Reviews of the questioning sessions will be part of a damage assessment that will try to answer several questions. Among them: Did Al Qaeda (search) and Taliban suspects at the high-security U.S. prison camp in Cuba pass messages to other terrorists still at large? If classified information was compromised, how much was leaked and to whom? Were any of the suspects working together? And are there more?

Interrogations that involved the accused men will be examined for possible biases, military officials say. Some of the sessions were taped, and those tapes will be reviewed to see if translators omitted or changed what the prisoners said, or passed messages to the inmates. Records of other sessions will be reviewed for similar clues.

Prisoners are questioned repeatedly by different interrogation teams, so records from different sessions can be compared to see if the prisoners tell different things to different questioners, officials said.

One intelligence official, who spoke on condition of anonymity, said any damage done would be minimal because the prisoners had been grilled for up to a year or more before the accused men started working at Guantanamo Bay.

In the past, however, military officials have justified holding prisoners indefinitely by saying it has taken months or years to get some to give useful information.

Most important in the investigation may be the question of whether the alleged espionage is a sign that Al Qaeda is actively trying to penetrate one of the most important U.S. military bases in the terror war, said former CIA and Army Special Forces operative Michael Vickers.

"It has more symbolic significance rather than the damaging impact of the information," said Vickers, now an analyst at the independent Center for Strategic and Budgetary Assessments. "Depending on where the information went, the implications on the larger organization -- that they're active and not defeated -- are more important."

The latest arrest came Monday, when federal agents apprehended translator Ahmed F. Mehalba (search) when he arrived in Boston from his native Egypt. Mehalba, who worked for government contractor Titan Corp., is charged with lying to federal agents when he denied a compact disc he was carrying contained secret information from Guantanamo Bay.

Another Arabic translator, Air Force Senior Airman Ahmad I. al-Halabi (search), is charged with espionage and aiding the enemy, accused of trying to pass Guantanamo Bay secrets to Syria and an unidentified enemy. A Muslim chaplain, Army Capt. Yousef Yee (search), has been arrested but not charged.

About 660 terrorist suspects are being held at the base, most of them Muslims who do not speak English. A team to investigate security procedures and make recommendations arrived at Guantanamo Bay this week.

The information al-Halabi is accused of taking includes photos and maps of the base, details of flights to and from Guantanamo Bay and more than 180 letters or messages from prisoners.

Investigators will try to determine if any messages from the detainees were passed to the outside world. Even innocent-sounding messages such as, "Hi, Mom," could be code for ordering an attack, intelligence experts say. Another possibility is that the accused men allowed the prisoners to communicate among themselves.

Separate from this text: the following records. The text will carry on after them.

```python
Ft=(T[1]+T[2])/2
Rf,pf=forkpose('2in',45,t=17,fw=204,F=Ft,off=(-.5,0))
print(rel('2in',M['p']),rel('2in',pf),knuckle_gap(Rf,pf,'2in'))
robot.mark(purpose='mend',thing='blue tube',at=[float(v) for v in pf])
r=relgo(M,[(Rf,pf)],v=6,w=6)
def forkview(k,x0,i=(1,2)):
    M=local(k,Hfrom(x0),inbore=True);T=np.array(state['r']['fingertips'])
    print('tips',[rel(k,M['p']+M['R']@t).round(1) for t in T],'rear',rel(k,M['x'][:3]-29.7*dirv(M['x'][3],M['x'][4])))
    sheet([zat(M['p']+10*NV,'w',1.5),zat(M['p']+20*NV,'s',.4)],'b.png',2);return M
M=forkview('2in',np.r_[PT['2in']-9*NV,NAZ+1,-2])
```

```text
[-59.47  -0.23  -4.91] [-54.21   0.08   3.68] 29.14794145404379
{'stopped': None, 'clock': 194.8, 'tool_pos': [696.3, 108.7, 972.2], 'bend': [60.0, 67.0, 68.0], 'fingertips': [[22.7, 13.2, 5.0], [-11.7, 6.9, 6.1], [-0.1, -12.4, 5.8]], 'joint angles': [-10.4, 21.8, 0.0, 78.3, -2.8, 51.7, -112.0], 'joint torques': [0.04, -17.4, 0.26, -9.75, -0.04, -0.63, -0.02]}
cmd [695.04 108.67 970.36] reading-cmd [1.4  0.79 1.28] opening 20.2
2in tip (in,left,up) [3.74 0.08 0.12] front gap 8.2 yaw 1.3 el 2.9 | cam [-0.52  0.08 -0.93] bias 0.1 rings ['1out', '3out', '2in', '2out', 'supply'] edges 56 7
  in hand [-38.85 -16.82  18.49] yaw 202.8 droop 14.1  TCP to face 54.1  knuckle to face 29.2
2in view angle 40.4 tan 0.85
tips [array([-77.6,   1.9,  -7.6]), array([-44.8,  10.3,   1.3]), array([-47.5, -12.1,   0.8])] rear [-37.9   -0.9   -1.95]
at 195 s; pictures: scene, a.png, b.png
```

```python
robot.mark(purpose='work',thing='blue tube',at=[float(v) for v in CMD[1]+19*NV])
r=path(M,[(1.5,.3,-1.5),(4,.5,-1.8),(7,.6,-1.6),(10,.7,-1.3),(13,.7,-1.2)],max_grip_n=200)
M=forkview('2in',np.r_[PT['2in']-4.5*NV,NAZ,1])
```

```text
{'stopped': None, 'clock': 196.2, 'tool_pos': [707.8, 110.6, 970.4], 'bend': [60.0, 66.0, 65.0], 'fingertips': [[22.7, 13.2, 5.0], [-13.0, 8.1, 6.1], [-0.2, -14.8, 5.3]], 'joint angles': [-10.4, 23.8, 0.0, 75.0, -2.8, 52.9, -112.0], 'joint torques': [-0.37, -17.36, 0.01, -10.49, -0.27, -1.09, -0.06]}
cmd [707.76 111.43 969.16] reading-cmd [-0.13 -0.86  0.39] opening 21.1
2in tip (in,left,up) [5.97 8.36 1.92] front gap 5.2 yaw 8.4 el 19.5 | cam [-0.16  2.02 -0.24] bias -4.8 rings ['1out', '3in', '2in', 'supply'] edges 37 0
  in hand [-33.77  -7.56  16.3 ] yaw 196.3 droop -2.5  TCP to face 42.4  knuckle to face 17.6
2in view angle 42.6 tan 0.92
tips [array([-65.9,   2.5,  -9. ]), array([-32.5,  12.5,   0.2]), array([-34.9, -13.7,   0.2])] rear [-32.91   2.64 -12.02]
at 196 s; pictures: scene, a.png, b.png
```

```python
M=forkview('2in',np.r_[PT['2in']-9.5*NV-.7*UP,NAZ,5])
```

If the accused men were spying, another important question is whether they were sympathetic to the prisoners and their cause before arriving at Guantanamo Bay. The prospect of an organized -- and successful -- effort by terrorists to penetrate one of the highest-security U.S. military installations must be extremely troubling to American officials, Vickers said.

Al-Halabi was under investigation for allegedly making anti-American statements before he was sent to Guantanamo Bay last year, court documents show. Air Force officials haven't said why they allowed him to be sent when he was already under suspicion.

The prospect of leaks of the prison's layout and locations of inmates also raises the possibility of a plot to free some suspects, said Bill Tierney, a former translator at Guantanamo Bay.

"One of the real possibilities is that they could get the information out and they could try to free prisoners," said Tierney, who was fired in 2002 amid a dispute over his conduct during interrogations.

Guantanamo Bay's remote location on the Cuban coast and heavy security make a raid unlikely, however, Vickers said.